Now this is the hard bit for me. I know you never thought I was proud of you but I really was dad and this is why. I would not have changed you for a thing, you made us strong.

 I AM PROUD OF YOU:

  • for taking me to buy my first bra at John Lewis, I ended up with a lacy red thing that probably wasn’t appropriate for a 14-year-old but you tried your best.
  • for having the strength to drive Lana and I back to Heathrow and put us on a plane to France so many times. That can’t have been easy, you were a better man for it.
  • all your certificates that used to hang in Brenda’s at womad
  • For being able to walk into any pub and make friends at the bar. The dodgier the better.

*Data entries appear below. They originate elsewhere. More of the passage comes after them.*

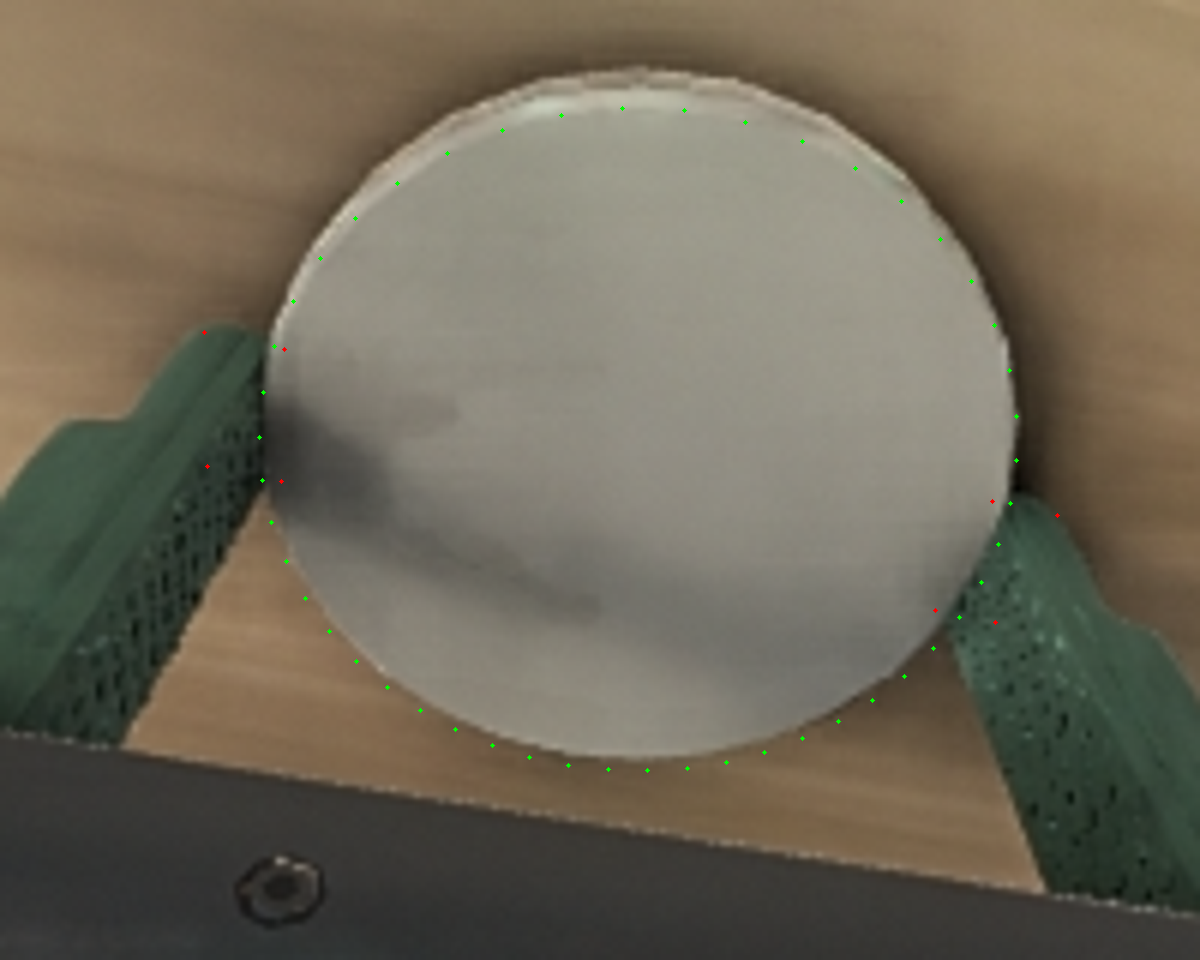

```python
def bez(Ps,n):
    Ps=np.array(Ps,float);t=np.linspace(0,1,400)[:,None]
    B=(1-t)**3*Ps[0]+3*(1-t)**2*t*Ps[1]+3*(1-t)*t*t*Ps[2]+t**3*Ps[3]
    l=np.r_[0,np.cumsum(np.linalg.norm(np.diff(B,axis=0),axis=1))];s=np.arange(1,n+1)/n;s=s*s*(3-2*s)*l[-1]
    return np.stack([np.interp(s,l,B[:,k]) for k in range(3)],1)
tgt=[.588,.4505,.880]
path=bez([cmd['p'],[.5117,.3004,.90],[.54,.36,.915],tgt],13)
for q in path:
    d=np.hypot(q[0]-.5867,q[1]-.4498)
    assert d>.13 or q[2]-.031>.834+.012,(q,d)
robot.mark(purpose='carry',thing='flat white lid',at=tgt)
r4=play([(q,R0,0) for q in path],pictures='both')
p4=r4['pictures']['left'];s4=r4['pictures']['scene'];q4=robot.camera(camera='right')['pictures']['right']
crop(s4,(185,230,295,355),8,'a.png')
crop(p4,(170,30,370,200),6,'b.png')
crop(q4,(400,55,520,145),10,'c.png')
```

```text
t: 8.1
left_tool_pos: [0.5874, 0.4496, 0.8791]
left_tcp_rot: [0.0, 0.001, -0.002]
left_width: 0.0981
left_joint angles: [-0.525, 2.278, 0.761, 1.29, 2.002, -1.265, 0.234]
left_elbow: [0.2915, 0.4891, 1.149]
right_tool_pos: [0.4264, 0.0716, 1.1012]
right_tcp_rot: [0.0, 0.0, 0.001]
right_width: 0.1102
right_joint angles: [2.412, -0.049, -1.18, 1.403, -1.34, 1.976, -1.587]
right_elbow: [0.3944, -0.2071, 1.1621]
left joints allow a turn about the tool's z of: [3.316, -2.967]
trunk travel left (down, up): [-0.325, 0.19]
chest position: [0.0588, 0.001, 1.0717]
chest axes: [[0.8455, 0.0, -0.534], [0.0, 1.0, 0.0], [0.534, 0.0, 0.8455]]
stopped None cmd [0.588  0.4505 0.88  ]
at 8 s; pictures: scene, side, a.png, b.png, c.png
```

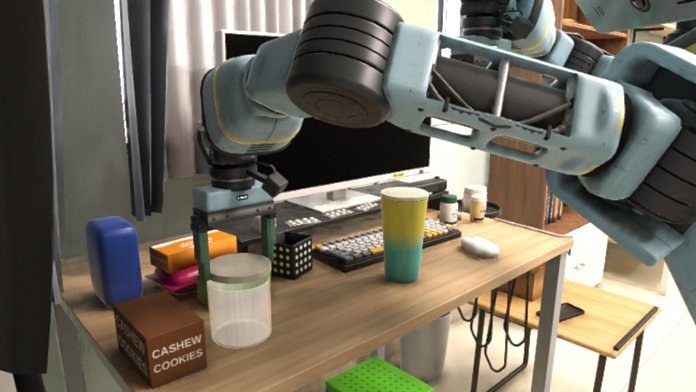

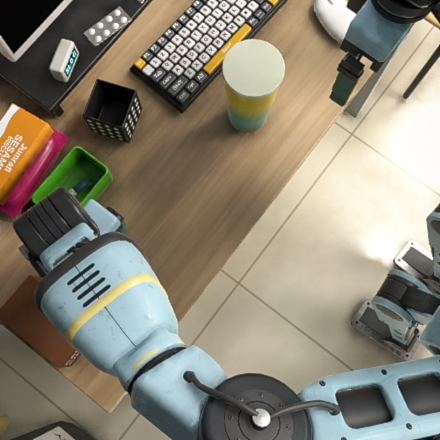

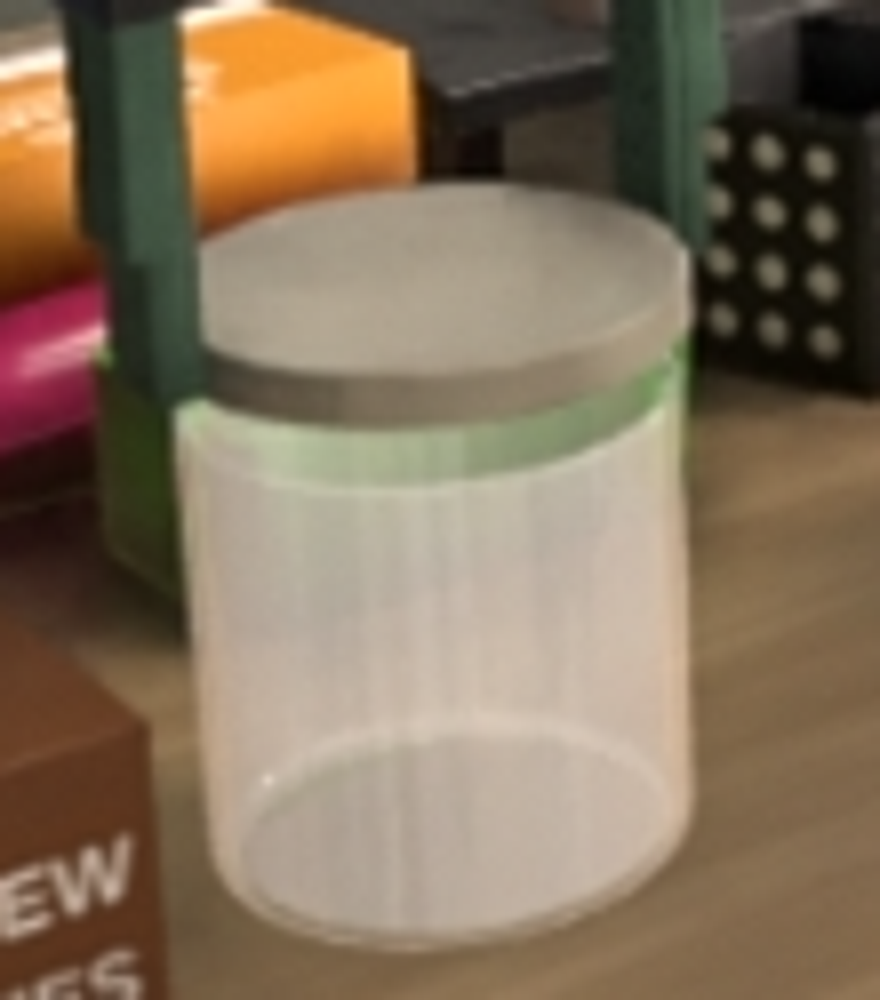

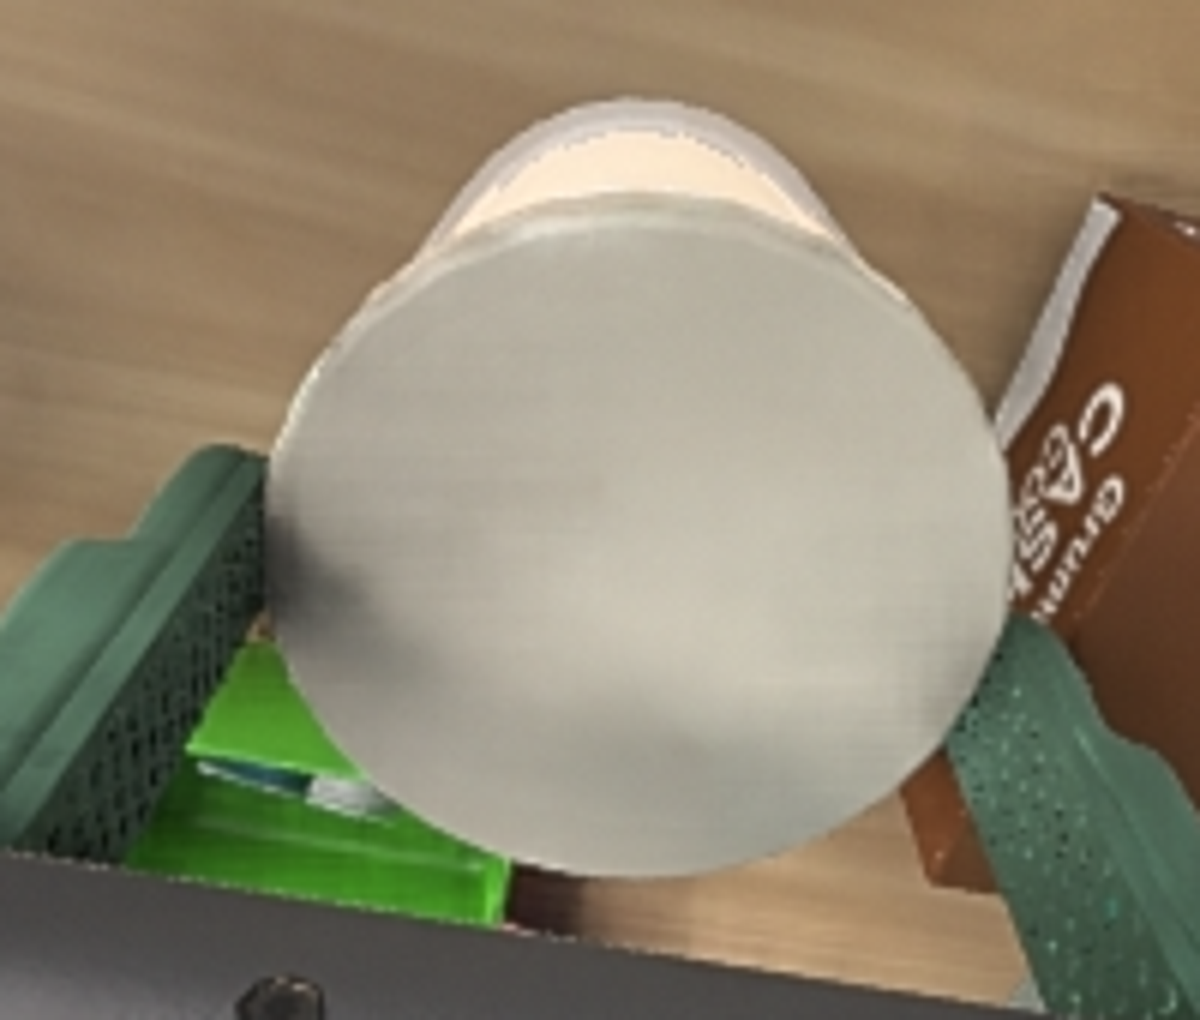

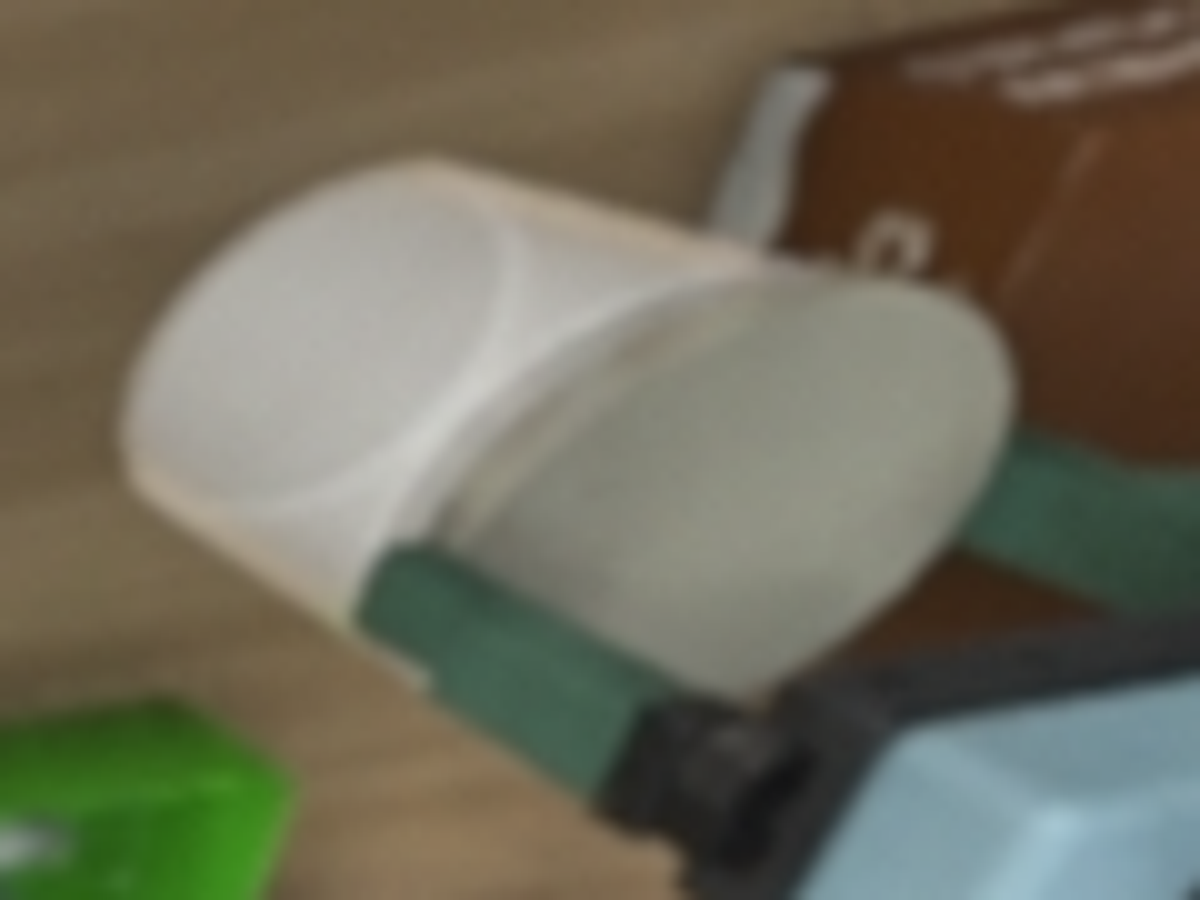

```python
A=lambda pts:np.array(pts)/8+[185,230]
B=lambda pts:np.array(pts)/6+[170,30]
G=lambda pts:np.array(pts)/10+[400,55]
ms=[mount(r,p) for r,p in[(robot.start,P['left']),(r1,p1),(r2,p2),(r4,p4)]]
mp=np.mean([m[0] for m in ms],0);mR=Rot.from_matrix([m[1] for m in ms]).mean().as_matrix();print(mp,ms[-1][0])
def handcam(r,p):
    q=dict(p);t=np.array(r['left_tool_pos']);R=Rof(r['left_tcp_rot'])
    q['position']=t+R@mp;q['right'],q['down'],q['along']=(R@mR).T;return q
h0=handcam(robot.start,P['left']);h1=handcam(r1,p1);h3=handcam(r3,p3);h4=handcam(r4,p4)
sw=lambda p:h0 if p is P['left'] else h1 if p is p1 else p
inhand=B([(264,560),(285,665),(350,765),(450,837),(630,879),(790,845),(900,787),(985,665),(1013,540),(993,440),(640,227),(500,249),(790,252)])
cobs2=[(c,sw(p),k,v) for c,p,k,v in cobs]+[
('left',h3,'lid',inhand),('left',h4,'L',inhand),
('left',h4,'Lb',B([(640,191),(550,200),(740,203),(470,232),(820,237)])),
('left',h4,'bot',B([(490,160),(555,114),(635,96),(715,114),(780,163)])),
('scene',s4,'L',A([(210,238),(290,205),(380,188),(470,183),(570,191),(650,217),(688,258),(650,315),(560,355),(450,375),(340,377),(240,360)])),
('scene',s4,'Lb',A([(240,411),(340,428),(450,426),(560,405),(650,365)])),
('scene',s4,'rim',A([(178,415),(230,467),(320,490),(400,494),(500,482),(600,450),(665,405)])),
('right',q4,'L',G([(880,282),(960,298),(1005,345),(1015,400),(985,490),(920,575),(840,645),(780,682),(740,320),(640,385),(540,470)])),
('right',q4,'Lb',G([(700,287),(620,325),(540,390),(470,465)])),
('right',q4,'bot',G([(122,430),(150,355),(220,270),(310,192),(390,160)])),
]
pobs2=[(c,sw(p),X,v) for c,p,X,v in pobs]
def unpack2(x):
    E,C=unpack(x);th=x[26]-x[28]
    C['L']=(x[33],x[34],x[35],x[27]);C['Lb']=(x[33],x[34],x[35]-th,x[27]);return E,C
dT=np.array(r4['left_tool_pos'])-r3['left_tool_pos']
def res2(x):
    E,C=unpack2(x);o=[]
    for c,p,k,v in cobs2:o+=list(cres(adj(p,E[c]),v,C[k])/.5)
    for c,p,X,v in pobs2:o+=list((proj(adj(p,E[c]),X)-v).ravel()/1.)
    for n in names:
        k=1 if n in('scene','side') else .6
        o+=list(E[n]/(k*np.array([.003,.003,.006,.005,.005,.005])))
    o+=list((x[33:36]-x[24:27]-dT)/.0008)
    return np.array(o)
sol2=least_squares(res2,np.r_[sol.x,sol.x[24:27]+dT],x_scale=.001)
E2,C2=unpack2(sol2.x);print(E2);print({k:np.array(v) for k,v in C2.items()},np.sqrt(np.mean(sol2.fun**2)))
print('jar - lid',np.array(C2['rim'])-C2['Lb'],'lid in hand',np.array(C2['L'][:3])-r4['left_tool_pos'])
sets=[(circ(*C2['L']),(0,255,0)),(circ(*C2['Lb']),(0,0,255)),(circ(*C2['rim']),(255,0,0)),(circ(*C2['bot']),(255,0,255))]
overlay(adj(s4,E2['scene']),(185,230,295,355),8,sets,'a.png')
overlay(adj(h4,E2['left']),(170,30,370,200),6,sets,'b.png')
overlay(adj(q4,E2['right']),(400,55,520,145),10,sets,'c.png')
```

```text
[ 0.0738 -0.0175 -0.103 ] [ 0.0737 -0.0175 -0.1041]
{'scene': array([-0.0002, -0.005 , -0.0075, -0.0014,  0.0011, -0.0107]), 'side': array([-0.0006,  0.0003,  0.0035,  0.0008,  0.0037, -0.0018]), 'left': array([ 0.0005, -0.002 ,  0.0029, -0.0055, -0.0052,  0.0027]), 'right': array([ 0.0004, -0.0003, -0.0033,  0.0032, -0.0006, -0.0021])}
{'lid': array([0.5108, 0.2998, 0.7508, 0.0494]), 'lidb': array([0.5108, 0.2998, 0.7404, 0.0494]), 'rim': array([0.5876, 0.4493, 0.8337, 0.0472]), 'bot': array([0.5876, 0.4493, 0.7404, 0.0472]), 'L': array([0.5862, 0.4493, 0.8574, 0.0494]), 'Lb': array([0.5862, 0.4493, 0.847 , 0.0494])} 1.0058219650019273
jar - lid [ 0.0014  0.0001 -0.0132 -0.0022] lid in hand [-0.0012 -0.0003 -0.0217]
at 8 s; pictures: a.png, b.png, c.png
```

From Rastafarians to Hell’s Angels, you had friends from all walks of life.
  • For giving me the courage to walk around my school in France wearing my England rugby shirt that I am wearing today whether England had beaten or lost to France at the weekend. You didn’t care what people thought, I’ll never forget when you came to visit me in Berlin and wore your “fast as fuck” hoodie.
  • Once at Glastonbury I watched you with my own eyes avoid a massive crowd crush by climbing on the top of a bridge and redirecting 10s of thousands of people.

 

  • Most importantly I am proud of you for showing us what to live authentically means. Very few people manage this and if I can live even half as authentically and true to myself as you did dad, I will be proud. Needless to say “work hard, play hard” was invented with you in mind.

 

I PROMISE TO:

  • always have smoked salmon and scrambled eggs on Christmas morning
  • drink pints in your honour
  • try and make you even more proud of me than you were
  • dance in the mud all night at Glastonbury (talking of which if anybody has ticket, come and talk to me J), to take Arabella to WOMAD and by the way she wanted to say she loves you Granddad
  • make sure all your children stay in touch with each other
  • to put my happiness first as you told me to do.
  • go to New Orleans where you always wanted to go
  • watch every France versus England rugby game religiously for the rest of my life
  • To not look back and to be happy.
  • And I finally I promise to be one of those people, who has stories, just like you did because sensible can be wrong sometimes.

 

Very few people can say “ if I die tomorrow, I’ll die a happy man because I’ve done so much in my life”, you said that and you meant it. It gives me great relief to know you died happy and typically under your own terms. As per Mark Twain (thank you Adrian): “The fear of death follows from the fear of life. A man who lives fully is prepared to die at any time”

Over and Out, it’s time to switch the radio off.